Since studies on animals have demonstrated the ability of glucocorticosteroids to damage articular cartilage, and frequent intra-articular injections of depot forms of glucocorticosteroids are associated with the destruction of intraarticular tissues, injections are not recommended to be performed more than 3-4 times a year. However N.W. Balch and co-authors (1977) who retrospectively assessed radiographs of joints after repeated injections for 4-15 years, argued that the rational use of repeated injections of these drugs does not lead to an acceleration in the progression of the disease due to radiography.
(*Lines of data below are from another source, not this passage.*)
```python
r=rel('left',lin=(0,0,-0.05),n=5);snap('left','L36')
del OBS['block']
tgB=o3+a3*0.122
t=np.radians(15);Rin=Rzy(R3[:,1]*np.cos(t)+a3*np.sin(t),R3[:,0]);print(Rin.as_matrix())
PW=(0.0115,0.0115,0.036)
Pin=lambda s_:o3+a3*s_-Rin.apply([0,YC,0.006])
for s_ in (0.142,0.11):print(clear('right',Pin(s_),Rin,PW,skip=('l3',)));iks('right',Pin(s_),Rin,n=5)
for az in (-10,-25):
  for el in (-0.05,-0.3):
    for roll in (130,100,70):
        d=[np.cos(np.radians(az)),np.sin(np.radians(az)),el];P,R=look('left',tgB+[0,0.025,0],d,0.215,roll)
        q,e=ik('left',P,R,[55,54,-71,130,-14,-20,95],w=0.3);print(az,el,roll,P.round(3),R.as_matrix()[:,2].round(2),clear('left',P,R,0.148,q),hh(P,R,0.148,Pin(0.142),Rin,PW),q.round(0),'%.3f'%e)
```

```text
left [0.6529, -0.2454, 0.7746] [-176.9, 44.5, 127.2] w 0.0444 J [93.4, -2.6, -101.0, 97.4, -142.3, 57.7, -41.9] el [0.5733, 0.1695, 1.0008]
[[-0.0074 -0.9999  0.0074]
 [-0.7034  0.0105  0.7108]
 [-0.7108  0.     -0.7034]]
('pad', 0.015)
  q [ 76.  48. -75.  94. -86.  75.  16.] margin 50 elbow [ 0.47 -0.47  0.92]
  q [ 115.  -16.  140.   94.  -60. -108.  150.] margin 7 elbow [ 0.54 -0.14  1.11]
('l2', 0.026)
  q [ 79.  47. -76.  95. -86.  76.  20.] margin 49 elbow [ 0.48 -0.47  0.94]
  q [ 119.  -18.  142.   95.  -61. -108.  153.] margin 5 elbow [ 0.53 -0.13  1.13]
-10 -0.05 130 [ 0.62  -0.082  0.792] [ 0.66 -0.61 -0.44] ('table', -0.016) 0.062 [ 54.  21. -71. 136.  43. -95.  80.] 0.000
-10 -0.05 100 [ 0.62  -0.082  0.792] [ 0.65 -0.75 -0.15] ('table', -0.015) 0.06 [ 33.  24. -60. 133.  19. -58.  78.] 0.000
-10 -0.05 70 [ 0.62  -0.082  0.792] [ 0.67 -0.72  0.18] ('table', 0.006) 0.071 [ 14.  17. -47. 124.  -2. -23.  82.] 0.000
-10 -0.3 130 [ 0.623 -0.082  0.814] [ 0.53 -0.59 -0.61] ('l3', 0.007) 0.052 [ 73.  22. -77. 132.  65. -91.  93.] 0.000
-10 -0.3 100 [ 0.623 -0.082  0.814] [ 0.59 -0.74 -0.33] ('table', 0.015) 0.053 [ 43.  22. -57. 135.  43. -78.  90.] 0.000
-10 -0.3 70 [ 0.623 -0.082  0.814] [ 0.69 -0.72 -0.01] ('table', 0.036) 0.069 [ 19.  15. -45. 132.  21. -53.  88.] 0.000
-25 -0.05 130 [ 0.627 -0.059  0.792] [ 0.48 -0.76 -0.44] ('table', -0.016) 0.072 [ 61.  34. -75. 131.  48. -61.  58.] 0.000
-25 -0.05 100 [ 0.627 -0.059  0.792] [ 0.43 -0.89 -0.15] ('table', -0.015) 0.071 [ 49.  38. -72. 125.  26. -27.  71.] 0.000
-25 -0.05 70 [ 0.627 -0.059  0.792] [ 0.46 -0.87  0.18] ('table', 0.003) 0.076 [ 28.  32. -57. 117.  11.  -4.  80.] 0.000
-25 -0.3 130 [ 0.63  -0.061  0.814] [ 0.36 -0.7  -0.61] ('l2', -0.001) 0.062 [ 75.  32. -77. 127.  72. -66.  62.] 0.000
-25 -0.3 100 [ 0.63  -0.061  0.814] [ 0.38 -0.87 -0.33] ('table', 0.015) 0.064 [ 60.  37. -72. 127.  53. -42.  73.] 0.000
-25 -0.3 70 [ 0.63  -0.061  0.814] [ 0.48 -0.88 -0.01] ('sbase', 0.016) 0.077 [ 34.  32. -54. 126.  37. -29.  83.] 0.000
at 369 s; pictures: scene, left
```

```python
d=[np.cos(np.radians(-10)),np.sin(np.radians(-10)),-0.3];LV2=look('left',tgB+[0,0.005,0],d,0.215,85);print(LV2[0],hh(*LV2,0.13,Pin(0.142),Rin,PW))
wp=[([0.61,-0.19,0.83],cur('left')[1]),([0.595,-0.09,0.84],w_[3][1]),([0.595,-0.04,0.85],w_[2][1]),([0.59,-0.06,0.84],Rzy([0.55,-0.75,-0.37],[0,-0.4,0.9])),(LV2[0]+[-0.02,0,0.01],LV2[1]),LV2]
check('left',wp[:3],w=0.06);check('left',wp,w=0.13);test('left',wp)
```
Complications of the local therapy of glucocorticosteroids can be divided into intraarticular and extraarticular:

intraarticular:

• ineffective intra-articular GCS-therapy due to the resistance of joint tissues to glucocorticosteroids is observed in 1-10% of patients. It is believed that the mechanism of this process is based on the lack of GC receptors in the inflamed synovial tissue,
• increased pain and swelling of the joint is observed in 2-3% of patients, which is associated with the development of phagocytosis of hydrocortisone crystals by leukocytes of synovial fluid;
• osteoporosis and bone-cartilage destruction. JL Hollander, analyzing the results of long-term treatment of 200 patients, along with a good clinical effect, observed rapid progression of osteoporosis in 16% of patients, articular cartilage erosion in 4% and an increase in bone destruction of articular surfaces in 3%
• hemarthrosis; G.P. Matveenkov and co-authors (1989) observed two cases of hemarthrosis with 19,000 joint punctures;
• infection of the joint cavity with the subsequent development of purulent arthritis; the most common infection occurs in the knee joint, as a rule, signs of inflammation appear 3 days after the injection.

extraarticular:

• Atrophy of the skin at the injection site occurs when the drug enters the extraarticular tissues and is noted mainly after injections of glucocorticosteroids into small joints: jaw, interphalangeal, metacarpophalangeal; describes atrophy of the skin after injections into the knee joint;
• linear hypopigmentation with proximal proliferation from the joint;
• periarticular calcification - can join the atrophy of the skin over the joints,
• tissue granulomatous reactions,
• ruptures of ligaments and tendons, pathological fractures of bones.